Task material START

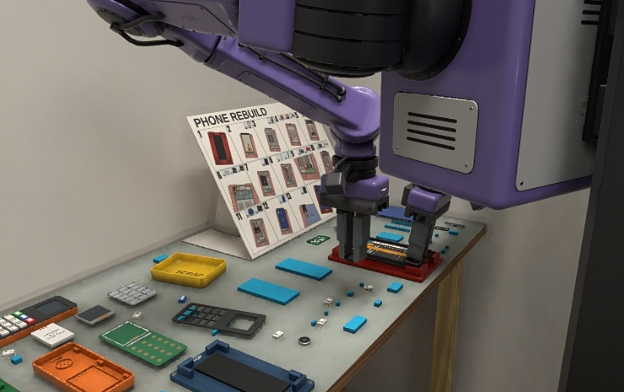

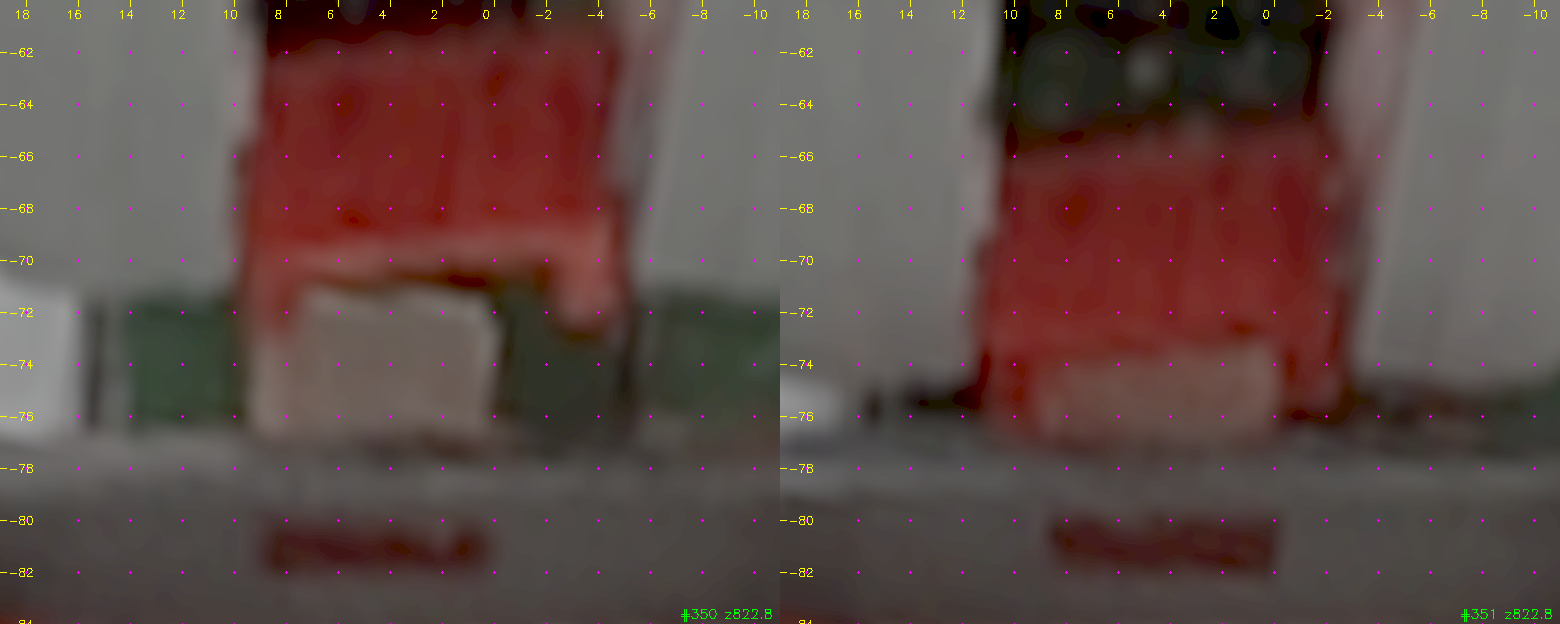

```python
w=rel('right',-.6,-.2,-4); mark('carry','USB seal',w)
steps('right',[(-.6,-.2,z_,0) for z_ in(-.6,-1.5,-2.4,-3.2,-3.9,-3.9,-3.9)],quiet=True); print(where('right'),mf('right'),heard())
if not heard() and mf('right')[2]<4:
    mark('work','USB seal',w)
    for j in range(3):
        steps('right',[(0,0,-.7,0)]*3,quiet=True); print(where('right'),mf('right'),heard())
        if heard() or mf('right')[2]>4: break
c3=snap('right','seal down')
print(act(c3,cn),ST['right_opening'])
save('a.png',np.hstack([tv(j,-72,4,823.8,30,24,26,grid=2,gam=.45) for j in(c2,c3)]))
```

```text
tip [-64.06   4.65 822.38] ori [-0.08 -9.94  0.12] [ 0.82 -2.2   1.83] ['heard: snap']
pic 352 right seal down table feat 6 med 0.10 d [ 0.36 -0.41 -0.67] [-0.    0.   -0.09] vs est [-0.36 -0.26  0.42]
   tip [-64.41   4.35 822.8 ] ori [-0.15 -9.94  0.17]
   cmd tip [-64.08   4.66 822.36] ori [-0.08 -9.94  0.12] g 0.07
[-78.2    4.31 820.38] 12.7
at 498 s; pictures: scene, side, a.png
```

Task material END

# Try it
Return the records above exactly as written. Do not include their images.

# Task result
```python
w=rel('right',-.6,-.2,-4); mark('carry','USB seal',w)
steps('right',[(-.6,-.2,z_,0) for z_ in(-.6,-1.5,-2.4,-3.2,-3.9,-3.9,-3.9)],quiet=True); print(where('right'),mf('right'),heard())
if not heard() and mf('right')[2]<4:
    mark('work','USB seal',w)
    for j in range(3):
        steps('right',[(0,0,-.7,0)]*3,quiet=True); print(where('right'),mf('right'),heard())
        if heard() or mf('right')[2]>4: break
c3=snap('right','seal down')
print(act(c3,cn),ST['right_opening'])
save('a.png',np.hstack([tv(j,-72,4,823.8,30,24,26,grid=2,gam=.45) for j in(c2,c3)]))
```

```text
tip [-64.06   4.65 822.38] ori [-0.08 -9.94  0.12] [ 0.82 -2.2   1.83] ['heard: snap']
pic 352 right seal down table feat 6 med 0.10 d [ 0.36 -0.41 -0.67] [-0.    0.   -0.09] vs est [-0.36 -0.26  0.42]
   tip [-64.41   4.35 822.8 ] ori [-0.15 -9.94  0.17]
   cmd tip [-64.08   4.66 822.36] ori [-0.08 -9.94  0.12] g 0.07
[-78.2    4.31 820.38] 12.7
at 498 s; pictures: scene, side, a.png
```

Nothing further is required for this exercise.